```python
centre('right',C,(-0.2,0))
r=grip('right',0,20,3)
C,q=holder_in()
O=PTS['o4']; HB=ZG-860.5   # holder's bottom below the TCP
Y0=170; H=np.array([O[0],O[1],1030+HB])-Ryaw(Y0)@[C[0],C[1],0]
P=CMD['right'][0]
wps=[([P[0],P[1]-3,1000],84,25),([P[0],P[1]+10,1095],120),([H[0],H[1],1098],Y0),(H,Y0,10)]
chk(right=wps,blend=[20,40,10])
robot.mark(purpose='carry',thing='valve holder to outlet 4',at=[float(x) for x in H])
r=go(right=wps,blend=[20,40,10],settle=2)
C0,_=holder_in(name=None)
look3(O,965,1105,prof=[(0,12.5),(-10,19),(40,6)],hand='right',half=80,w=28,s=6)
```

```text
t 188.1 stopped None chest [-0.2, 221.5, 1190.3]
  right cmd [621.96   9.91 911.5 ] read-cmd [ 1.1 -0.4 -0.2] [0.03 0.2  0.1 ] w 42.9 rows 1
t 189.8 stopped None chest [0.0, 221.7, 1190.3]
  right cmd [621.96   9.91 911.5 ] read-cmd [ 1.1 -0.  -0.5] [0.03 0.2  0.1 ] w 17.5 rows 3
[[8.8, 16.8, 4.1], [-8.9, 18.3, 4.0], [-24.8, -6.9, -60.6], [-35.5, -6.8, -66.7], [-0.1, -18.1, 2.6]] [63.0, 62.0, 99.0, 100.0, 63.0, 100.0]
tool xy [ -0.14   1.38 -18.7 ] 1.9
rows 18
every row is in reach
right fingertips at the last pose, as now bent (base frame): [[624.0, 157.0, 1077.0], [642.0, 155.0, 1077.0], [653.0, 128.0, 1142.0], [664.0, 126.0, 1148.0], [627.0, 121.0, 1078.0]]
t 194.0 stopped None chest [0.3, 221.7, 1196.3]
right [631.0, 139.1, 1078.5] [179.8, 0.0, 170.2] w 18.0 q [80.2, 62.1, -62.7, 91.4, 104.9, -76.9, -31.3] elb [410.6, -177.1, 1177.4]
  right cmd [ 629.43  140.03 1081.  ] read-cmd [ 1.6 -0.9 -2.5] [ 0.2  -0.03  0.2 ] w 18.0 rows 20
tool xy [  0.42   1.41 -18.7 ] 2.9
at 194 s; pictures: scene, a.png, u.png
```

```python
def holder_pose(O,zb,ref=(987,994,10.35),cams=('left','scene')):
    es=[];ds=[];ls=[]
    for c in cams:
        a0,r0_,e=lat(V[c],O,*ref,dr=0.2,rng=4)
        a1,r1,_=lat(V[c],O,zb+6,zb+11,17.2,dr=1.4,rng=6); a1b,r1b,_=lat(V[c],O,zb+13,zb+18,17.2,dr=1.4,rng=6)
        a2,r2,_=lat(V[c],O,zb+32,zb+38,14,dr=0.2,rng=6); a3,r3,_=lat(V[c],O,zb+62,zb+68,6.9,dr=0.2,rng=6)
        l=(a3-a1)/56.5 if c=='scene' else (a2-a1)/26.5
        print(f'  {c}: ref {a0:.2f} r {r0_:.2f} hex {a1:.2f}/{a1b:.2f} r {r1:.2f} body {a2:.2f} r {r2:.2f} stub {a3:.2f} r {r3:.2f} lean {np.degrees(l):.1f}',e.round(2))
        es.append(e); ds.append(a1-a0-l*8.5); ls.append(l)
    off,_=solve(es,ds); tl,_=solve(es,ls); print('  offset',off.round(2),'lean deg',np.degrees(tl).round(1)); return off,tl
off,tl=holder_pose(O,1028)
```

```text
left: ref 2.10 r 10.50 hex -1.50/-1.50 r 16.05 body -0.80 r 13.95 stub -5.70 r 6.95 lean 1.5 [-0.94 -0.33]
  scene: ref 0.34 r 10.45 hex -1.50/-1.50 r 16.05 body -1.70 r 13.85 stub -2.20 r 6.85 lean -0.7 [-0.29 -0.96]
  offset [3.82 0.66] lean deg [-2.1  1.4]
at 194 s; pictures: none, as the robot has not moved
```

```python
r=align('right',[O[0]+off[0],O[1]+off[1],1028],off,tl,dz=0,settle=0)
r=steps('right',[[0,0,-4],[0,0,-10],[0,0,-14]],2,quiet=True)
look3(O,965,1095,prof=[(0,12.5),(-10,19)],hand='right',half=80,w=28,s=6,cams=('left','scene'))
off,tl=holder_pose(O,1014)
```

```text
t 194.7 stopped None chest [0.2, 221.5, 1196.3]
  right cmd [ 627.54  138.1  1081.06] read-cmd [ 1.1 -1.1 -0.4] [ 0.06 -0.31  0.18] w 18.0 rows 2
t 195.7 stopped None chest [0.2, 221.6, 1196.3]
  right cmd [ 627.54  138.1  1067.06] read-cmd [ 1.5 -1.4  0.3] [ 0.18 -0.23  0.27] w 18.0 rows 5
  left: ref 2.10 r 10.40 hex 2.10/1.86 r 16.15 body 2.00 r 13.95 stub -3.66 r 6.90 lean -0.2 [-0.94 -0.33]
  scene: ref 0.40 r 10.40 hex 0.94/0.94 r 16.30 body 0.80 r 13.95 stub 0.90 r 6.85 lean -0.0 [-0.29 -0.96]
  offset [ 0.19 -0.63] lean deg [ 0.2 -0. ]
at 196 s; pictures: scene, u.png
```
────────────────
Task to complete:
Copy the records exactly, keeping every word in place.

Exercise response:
```python
centre('right',C,(-0.2,0))
r=grip('right',0,20,3)
C,q=holder_in()
O=PTS['o4']; HB=ZG-860.5   # holder's bottom below the TCP
Y0=170; H=np.array([O[0],O[1],1030+HB])-Ryaw(Y0)@[C[0],C[1],0]
P=CMD['right'][0]
wps=[([P[0],P[1]-3,1000],84,25),([P[0],P[1]+10,1095],120),([H[0],H[1],1098],Y0),(H,Y0,10)]
chk(right=wps,blend=[20,40,10])
robot.mark(purpose='carry',thing='valve holder to outlet 4',at=[float(x) for x in H])
r=go(right=wps,blend=[20,40,10],settle=2)
C0,_=holder_in(name=None)
look3(O,965,1105,prof=[(0,12.5),(-10,19),(40,6)],hand='right',half=80,w=28,s=6)
```

```text
t 188.1 stopped None chest [-0.2, 221.5, 1190.3]
  right cmd [621.96   9.91 911.5 ] read-cmd [ 1.1 -0.4 -0.2] [0.03 0.2  0.1 ] w 42.9 rows 1
t 189.8 stopped None chest [0.0, 221.7, 1190.3]
  right cmd [621.96   9.91 911.5 ] read-cmd [ 1.1 -0.  -0.5] [0.03 0.2  0.1 ] w 17.5 rows 3
[[8.8, 16.8, 4.1], [-8.9, 18.3, 4.0], [-24.8, -6.9, -60.6], [-35.5, -6.8, -66.7], [-0.1, -18.1, 2.6]] [63.0, 62.0, 99.0, 100.0, 63.0, 100.0]
tool xy [ -0.14   1.38 -18.7 ] 1.9
rows 18
every row is in reach
right fingertips at the last pose, as now bent (base frame): [[624.0, 157.0, 1077.0], [642.0, 155.0, 1077.0], [653.0, 128.0, 1142.0], [664.0, 126.0, 1148.0], [627.0, 121.0, 1078.0]]
t 194.0 stopped None chest [0.3, 221.7, 1196.3]
right [631.0, 139.1, 1078.5] [179.8, 0.0, 170.2] w 18.0 q [80.2, 62.1, -62.7, 91.4, 104.9, -76.9, -31.3] elb [410.6, -177.1, 1177.4]
  right cmd [ 629.43  140.03 1081.  ] read-cmd [ 1.6 -0.9 -2.5] [ 0.2  -0.03  0.2 ] w 18.0 rows 20
tool xy [  0.42   1.41 -18.7 ] 2.9
at 194 s; pictures: scene, a.png, u.png
```

```python
def holder_pose(O,zb,ref=(987,994,10.35),cams=('left','scene')):
    es=[];ds=[];ls=[]
    for c in cams:
        a0,r0_,e=lat(V[c],O,*ref,dr=0.2,rng=4)
        a1,r1,_=lat(V[c],O,zb+6,zb+11,17.2,dr=1.4,rng=6); a1b,r1b,_=lat(V[c],O,zb+13,zb+18,17.2,dr=1.4,rng=6)
        a2,r2,_=lat(V[c],O,zb+32,zb+38,14,dr=0.2,rng=6); a3,r3,_=lat(V[c],O,zb+62,zb+68,6.9,dr=0.2,rng=6)
        l=(a3-a1)/56.5 if c=='scene' else (a2-a1)/26.5
        print(f'  {c}: ref {a0:.2f} r {r0_:.2f} hex {a1:.2f}/{a1b:.2f} r {r1:.2f} body {a2:.2f} r {r2:.2f} stub {a3:.2f} r {r3:.2f} lean {np.degrees(l):.1f}',e.round(2))
        es.append(e); ds.append(a1-a0-l*8.5); ls.append(l)
    off,_=solve(es,ds); tl,_=solve(es,ls); print('  offset',off.round(2),'lean deg',np.degrees(tl).round(1)); return off,tl
off,tl=holder_pose(O,1028)
```

```text
left: ref 2.10 r 10.50 hex -1.50/-1.50 r 16.05 body -0.80 r 13.95 stub -5.70 r 6.95 lean 1.5 [-0.94 -0.33]
  scene: ref 0.34 r 10.45 hex -1.50/-1.50 r 16.05 body -1.70 r 13.85 stub -2.20 r 6.85 lean -0.7 [-0.29 -0.96]
  offset [3.82 0.66] lean deg [-2.1  1.4]
at 194 s; pictures: none, as the robot has not moved
```

```python
r=align('right',[O[0]+off[0],O[1]+off[1],1028],off,tl,dz=0,settle=0)
r=steps('right',[[0,0,-4],[0,0,-10],[0,0,-14]],2,quiet=True)
look3(O,965,1095,prof=[(0,12.5),(-10,19)],hand='right',half=80,w=28,s=6,cams=('left','scene'))
off,tl=holder_pose(O,1014)
```

```text
t 194.7 stopped None chest [0.2, 221.5, 1196.3]
  right cmd [ 627.54  138.1  1081.06] read-cmd [ 1.1 -1.1 -0.4] [ 0.06 -0.31  0.18] w 18.0 rows 2
t 195.7 stopped None chest [0.2, 221.6, 1196.3]
  right cmd [ 627.54  138.1  1067.06] read-cmd [ 1.5 -1.4  0.3] [ 0.18 -0.23  0.27] w 18.0 rows 5
  left: ref 2.10 r 10.40 hex 2.10/1.86 r 16.15 body 2.00 r 13.95 stub -3.66 r 6.90 lean -0.2 [-0.94 -0.33]
  scene: ref 0.40 r 10.40 hex 0.94/0.94 r 16.30 body 0.80 r 13.95 stub 0.90 r 6.85 lean -0.0 [-0.29 -0.96]
  offset [ 0.19 -0.63] lean deg [ 0.2 -0. ]
at 196 s; pictures: scene, u.png
```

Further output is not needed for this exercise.